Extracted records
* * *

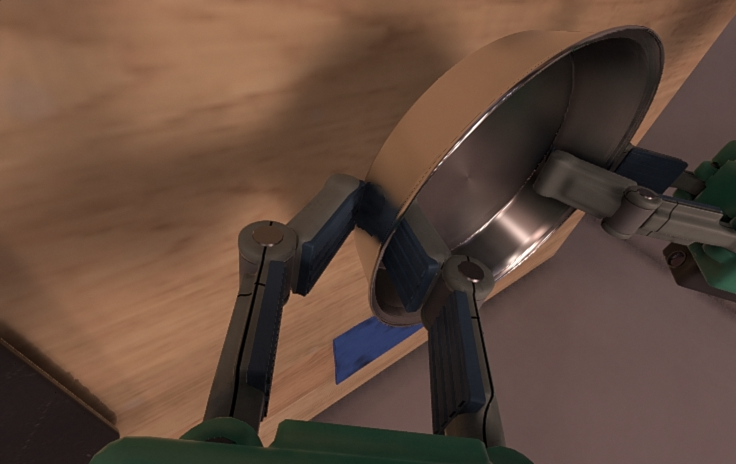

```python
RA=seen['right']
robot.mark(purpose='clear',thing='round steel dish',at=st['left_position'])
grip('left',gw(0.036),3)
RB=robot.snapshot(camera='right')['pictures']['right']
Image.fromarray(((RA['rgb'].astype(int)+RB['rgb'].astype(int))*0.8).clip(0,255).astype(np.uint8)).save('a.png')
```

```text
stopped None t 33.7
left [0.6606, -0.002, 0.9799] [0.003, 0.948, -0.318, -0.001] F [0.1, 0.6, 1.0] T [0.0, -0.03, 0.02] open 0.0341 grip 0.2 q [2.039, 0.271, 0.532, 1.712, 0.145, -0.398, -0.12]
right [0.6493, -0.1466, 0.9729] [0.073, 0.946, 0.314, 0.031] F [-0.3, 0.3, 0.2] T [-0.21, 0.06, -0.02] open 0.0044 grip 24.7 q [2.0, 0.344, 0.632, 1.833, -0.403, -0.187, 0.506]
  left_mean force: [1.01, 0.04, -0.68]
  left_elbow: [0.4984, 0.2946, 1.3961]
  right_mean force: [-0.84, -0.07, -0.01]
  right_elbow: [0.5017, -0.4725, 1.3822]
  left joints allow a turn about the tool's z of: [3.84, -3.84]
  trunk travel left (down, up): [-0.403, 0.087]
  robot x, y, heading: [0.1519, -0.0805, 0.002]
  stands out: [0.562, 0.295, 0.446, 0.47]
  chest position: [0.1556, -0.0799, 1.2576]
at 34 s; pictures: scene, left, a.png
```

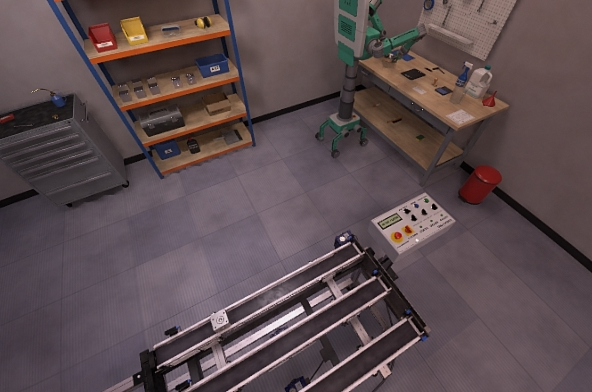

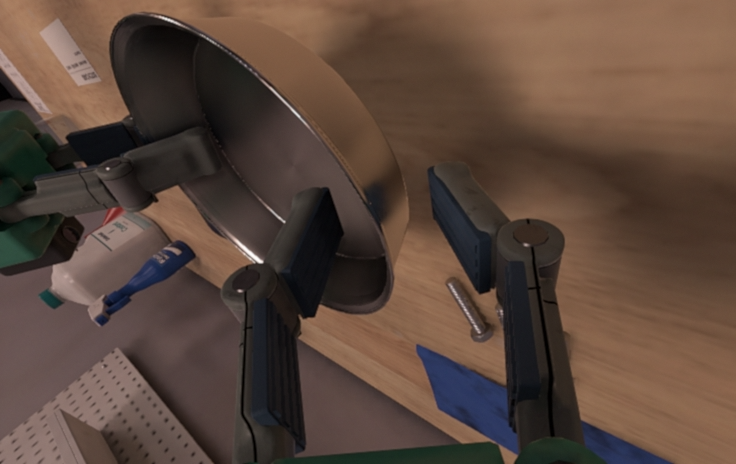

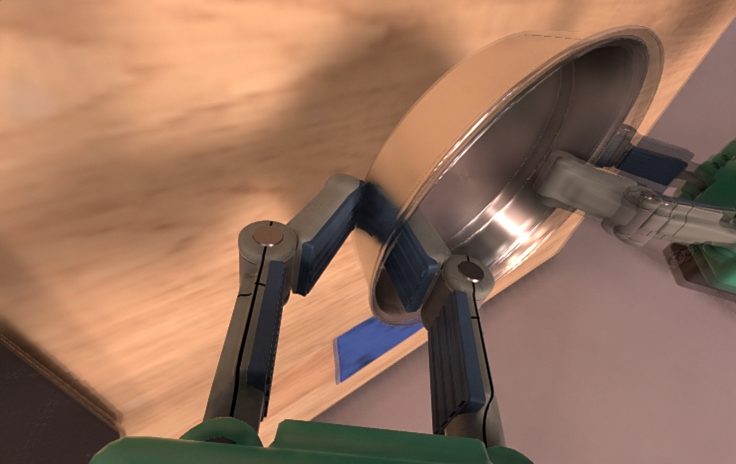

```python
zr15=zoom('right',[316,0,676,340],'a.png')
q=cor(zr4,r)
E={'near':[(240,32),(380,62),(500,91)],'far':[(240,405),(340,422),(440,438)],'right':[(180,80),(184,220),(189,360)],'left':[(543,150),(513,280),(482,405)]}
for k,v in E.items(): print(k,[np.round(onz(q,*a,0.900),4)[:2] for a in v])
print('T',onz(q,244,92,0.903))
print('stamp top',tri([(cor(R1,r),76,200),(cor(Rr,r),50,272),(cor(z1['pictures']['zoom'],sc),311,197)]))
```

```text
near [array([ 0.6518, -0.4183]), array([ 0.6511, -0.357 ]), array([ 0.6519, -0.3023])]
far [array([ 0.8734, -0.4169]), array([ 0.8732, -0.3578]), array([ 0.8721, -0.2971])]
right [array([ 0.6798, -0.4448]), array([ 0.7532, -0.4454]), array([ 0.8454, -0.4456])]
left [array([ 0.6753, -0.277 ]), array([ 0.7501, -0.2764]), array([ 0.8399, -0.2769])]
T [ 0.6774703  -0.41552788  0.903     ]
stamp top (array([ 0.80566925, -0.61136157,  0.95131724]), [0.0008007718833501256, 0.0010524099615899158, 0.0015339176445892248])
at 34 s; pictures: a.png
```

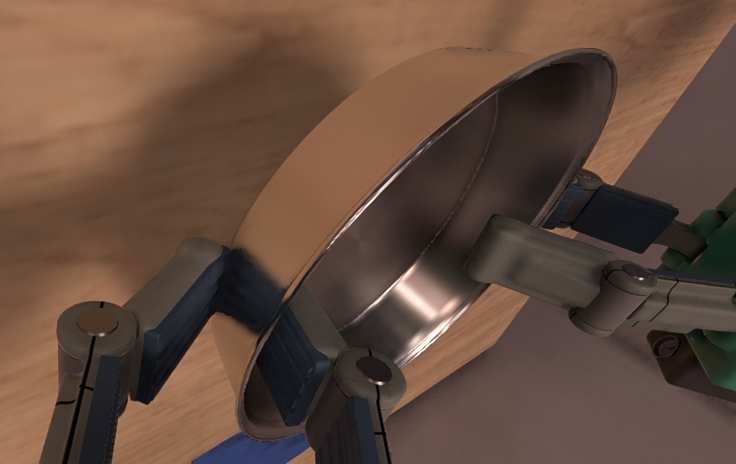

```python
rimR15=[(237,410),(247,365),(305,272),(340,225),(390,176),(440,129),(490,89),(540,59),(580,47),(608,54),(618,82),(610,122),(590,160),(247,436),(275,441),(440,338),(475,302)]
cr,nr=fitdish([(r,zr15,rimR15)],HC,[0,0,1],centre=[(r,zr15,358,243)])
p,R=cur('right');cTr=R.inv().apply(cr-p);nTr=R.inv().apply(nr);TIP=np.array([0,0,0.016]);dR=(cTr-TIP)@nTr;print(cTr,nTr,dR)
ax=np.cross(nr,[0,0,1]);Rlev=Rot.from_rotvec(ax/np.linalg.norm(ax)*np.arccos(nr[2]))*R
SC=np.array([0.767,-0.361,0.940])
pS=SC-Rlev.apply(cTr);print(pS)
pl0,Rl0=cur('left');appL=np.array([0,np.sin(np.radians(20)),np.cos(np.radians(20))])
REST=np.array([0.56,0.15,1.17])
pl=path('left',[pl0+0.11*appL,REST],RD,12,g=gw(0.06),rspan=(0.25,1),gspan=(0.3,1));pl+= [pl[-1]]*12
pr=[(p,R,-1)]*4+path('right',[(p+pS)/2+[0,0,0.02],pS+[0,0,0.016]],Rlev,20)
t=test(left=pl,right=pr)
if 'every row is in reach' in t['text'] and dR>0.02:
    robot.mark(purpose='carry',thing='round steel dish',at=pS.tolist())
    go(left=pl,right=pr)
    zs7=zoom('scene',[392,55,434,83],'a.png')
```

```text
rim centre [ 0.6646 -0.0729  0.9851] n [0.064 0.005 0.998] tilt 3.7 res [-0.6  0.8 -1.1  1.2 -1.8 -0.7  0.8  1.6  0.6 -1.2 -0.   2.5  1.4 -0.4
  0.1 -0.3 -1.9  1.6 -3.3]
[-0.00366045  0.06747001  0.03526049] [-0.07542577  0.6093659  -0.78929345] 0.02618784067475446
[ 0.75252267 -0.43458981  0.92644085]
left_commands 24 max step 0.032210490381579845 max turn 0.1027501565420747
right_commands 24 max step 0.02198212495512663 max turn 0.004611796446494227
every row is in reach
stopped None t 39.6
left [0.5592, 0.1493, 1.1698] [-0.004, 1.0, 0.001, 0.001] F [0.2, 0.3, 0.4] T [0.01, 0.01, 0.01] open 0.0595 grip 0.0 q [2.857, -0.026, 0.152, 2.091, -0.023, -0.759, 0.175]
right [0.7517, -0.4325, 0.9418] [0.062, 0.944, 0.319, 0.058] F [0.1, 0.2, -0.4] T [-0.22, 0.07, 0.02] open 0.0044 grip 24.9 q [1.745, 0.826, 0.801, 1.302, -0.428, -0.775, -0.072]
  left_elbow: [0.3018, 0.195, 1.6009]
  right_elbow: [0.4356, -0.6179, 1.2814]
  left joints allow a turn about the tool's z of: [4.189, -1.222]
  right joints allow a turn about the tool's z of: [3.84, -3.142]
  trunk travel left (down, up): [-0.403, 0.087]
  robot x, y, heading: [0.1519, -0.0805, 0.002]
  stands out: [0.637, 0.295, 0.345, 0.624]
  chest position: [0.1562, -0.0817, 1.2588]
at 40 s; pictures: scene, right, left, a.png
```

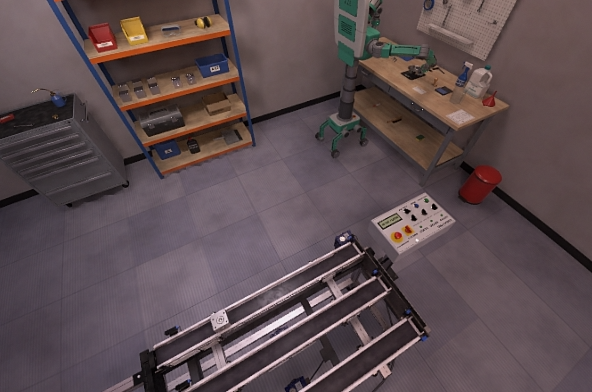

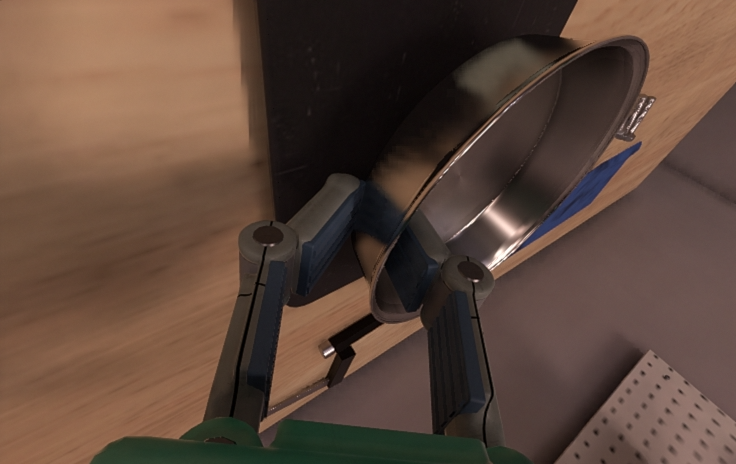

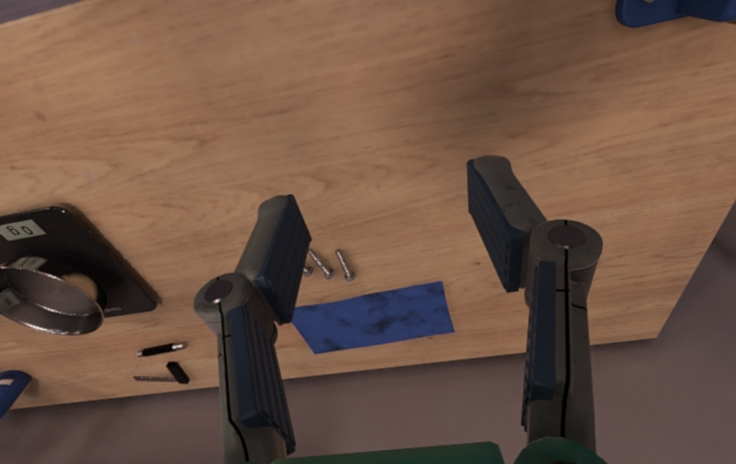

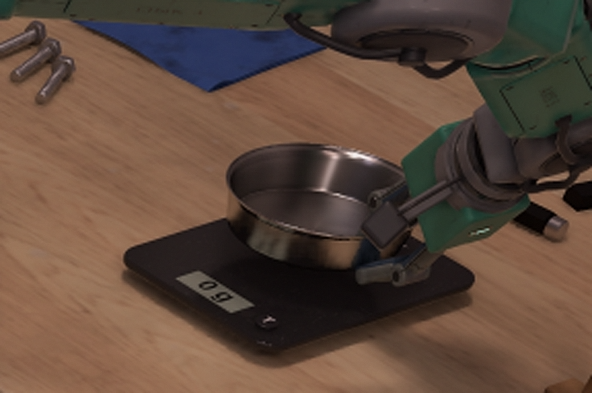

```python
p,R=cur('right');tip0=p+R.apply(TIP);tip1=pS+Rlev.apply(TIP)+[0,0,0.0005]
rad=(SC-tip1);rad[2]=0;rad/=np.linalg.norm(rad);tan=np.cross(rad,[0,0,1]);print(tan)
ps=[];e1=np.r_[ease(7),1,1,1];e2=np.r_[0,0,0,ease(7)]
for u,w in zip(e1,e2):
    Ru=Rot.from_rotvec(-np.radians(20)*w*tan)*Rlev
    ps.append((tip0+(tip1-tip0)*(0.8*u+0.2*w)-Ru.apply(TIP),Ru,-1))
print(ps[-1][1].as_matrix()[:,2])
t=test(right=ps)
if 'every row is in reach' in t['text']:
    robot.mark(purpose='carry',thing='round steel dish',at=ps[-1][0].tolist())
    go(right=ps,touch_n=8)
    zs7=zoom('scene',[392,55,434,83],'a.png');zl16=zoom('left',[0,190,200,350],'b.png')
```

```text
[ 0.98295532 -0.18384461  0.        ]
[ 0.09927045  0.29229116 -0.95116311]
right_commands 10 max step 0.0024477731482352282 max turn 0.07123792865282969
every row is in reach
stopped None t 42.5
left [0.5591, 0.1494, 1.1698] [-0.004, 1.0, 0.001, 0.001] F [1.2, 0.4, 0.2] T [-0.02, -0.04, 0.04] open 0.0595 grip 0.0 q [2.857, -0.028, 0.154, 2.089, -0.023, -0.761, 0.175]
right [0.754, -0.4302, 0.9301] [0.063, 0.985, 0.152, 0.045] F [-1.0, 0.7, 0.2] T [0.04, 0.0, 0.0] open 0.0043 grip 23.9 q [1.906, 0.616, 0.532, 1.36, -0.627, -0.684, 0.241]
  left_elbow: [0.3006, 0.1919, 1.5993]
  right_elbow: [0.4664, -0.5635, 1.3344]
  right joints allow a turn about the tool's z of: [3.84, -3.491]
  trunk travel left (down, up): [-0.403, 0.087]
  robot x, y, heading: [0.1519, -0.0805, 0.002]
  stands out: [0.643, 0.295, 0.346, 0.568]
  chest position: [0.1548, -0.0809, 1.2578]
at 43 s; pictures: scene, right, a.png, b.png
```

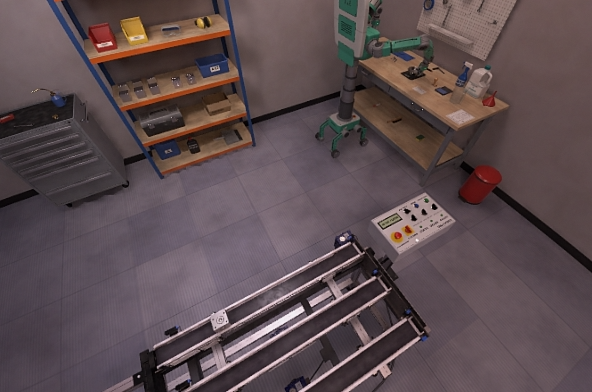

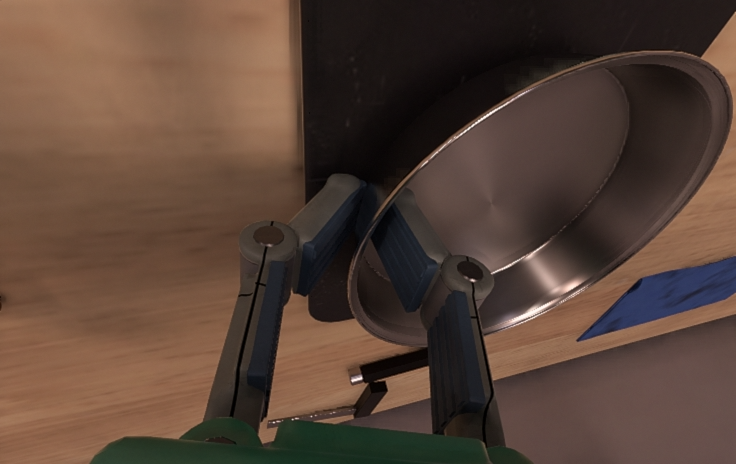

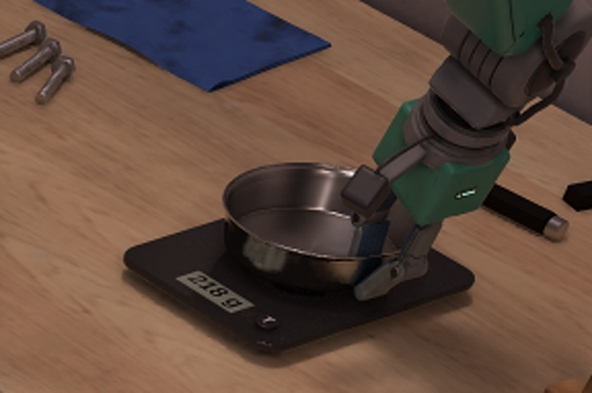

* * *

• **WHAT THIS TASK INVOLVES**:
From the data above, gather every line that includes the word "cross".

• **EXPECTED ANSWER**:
ax=np.cross(nr,[0,0,1]);Rlev=Rot.from_rotvec(ax/np.linalg.norm(ax)*np.arccos(nr[2]))*R
rad=(SC-tip1);rad[2]=0;rad/=np.linalg.norm(rad);tan=np.cross(rad,[0,0,1]);print(tan)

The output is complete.